Now, we can get top resources, deploy scalers, etc.
kubectl top pod
Installing K6 is pretty simple, just follow the instructions given here.
Let's create a simple test to make sure everything is working as expected. Create a new file called test-single.js
import http from "k6/http";
import { check } from "k6";
export async function getFirstTodo() {
const response = http.get("https://jsonplaceholder.typicode.com/todos/1");
check(response, {
"status code": (res) => res.status === 200,
"content type JSON": (res) => res.headers["Content-Type"] === "application/json; charset=utf-8",
});
const responseData = response.json();
check(responseData, {
"data.id": (resData) => resData.id === 1,
});
}
export const options = {
scenarios: {
getFirstTodo: {
exec: "getFirstTodo",
executor: "per-vu-iterations",
vus: 1,
iterations: 1,
},
},
};
Now, run this test
k6 run test-single.js
You should see an output saying that all checks have passed.
KEDA requires its own resources that have to be created before we can use it for autoscaling.

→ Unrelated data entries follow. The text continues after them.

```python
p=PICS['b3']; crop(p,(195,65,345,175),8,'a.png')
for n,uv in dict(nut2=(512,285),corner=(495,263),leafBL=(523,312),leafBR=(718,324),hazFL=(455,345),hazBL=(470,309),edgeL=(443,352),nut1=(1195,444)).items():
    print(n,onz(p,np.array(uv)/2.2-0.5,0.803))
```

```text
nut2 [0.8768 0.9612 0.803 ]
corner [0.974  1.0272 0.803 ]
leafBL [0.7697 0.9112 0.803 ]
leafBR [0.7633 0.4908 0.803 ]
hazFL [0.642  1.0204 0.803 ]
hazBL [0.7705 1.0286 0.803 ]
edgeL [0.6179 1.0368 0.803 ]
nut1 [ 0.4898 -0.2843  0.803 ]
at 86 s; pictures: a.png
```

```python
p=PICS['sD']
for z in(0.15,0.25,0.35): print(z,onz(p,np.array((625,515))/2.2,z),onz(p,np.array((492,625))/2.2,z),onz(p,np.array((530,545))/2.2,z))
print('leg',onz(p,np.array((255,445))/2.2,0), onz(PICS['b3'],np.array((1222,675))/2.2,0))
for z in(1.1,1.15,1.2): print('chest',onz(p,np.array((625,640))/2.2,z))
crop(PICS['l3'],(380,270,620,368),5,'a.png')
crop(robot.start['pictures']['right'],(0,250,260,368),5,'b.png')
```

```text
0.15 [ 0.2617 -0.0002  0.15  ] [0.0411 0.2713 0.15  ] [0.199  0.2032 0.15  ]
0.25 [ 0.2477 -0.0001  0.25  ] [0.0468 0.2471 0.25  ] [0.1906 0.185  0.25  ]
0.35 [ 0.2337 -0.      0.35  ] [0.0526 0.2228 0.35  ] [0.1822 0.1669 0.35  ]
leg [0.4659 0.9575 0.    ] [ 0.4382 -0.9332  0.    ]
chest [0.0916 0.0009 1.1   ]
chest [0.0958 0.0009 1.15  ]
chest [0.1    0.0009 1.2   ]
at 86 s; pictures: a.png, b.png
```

You can apply the following file to create these resources.
kubectl apply --filename https://github.com/kedacore/keda/releases/download/v2.10.1/keda-2.10.1-core.yaml
If we list the namespaces ...
kubectl get namespaces
... we should see that a new namespace called keda has been created.
Let's check what's in this namespace
kubectl --namespace keda get all
You should see pods and services for keda-metrics-apiserver and keda-operator.
We've managed to set up 7 tools on our local machine that allow us to easily develop and test applications meant to run on a Kubernetes Cluster.